In this extraordinary collection of hundreds of internal government and Communist Party documents, we learn how the growing student movement of April and May 1989 split the ruling elite into factions that sought radically different solutions to the unrest that was spreading across the nation. The material also reveals how the most important decisions were made not by formal political institutions but by the eight "Elders," an extra-constitutional final court of appeal whose most important voice belonged to Deng Xiaoping, who was ostensibly retired from all government posts except one. The book includes the minutes of the crucial meetings at which the Elders decided to cashier the pro-reform Party secretary Zhao Ziyang and to replace him with Jiang Zemin, and to declare martial law and finally to send the troops to drive the students from the Square and off the streets.

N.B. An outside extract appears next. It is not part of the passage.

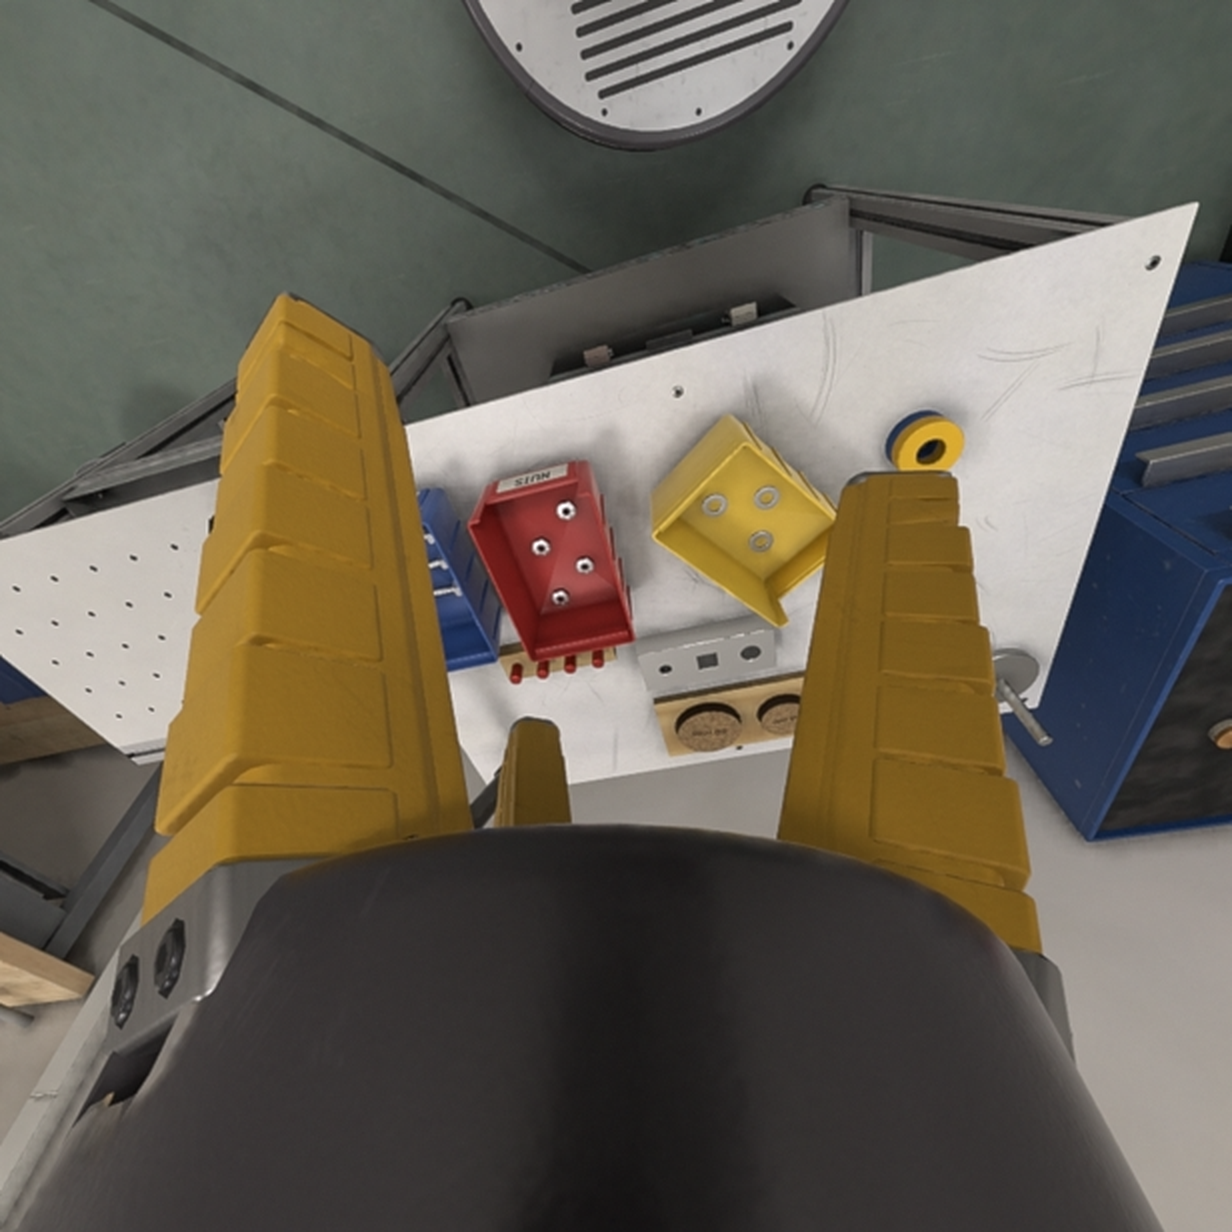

The documents reveal that if left to their own preferences the three-man majority of China's highest formal decision-making body, the five-member Standing Committee of the Politburo, would have voted to persist in dialogue with the students instead of declaring martial law. Had they done so, China's recent history and its relations with the West would have been very different. Dialogue with the students would have tipped the balance toward political reform, and China today might well be an open society or even an electoral democracy, possibly under the rule of a reformed Communist Party. Instead, the divided Politburo Standing Committee honored a secret commitment to refer serious disagreements to the Elders, who chose stability over reform, dismissed Zhao, deployed force, "saved the revolution," and elevated Jiang, the man who rules China to this day. The result has been over a decade of political stasis at home and strained relations with the West.

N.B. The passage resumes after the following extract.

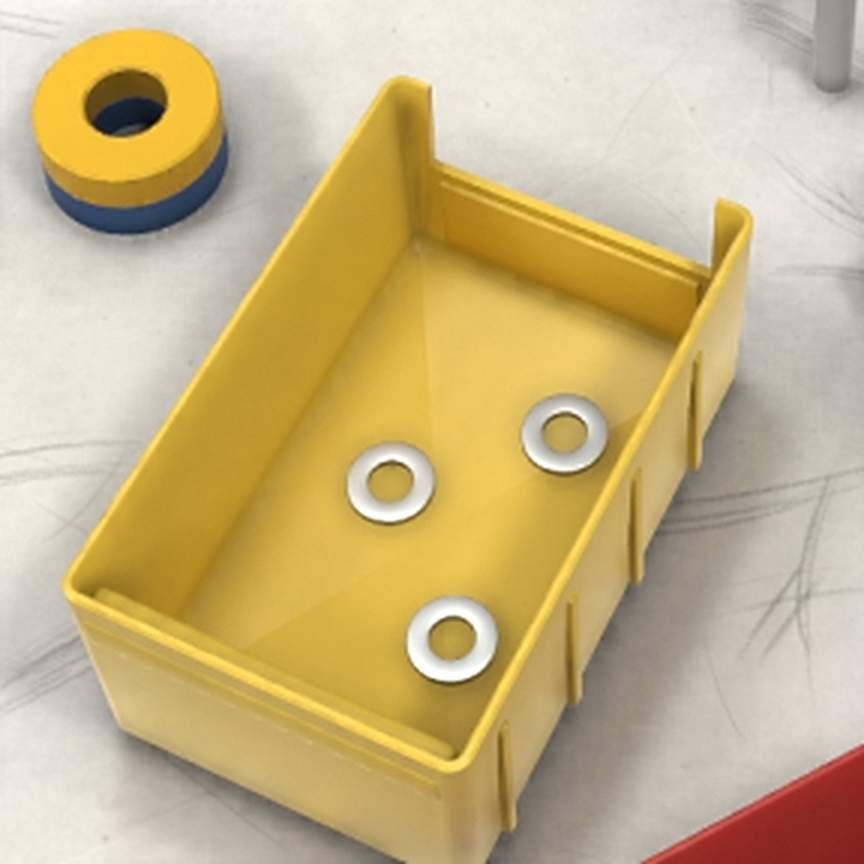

The texts of the documents in this book were made available by individuals in China who wish to establish the truth of this historic incident and thereby restart the impetus toward political reform that was arrested by the tragic events of 1989. The compiler of this material, who uses the pseudonym Zhang Liang, has worked extensively with the respected scholars Andrew J. Nathan and Perry Link to produce this landmark volume.
Just as the Pentagon Papers laid bare the secret American decision making behind the Vietnam War and changed forever our view of the nation's political leaders, so too will The Tiananmen Papers alter our perception of how and why the events of June 4 took the shape they did. Many of the most powerful leaders in China today owe their positions to the battles fought behind the scenes at Zhongnanhai in 1989, and this book will bring their actions under close scrutiny for the first time. Its publication is thus a landmark event not only for the history of China, but for its future as well.
About the Authors:
Andrew J. Nathan is a professor of political science and former director of the East Asian Institute at Columbia University. He is the author, most recently, of China's Transition and coauthor of The Great Wall and the Empty Fortress: China's Search for Security.
Perry Link is a professor of Chinese at Princeton University and the author of The Uses of Literature: Life in the Socialist Chinese Literary System.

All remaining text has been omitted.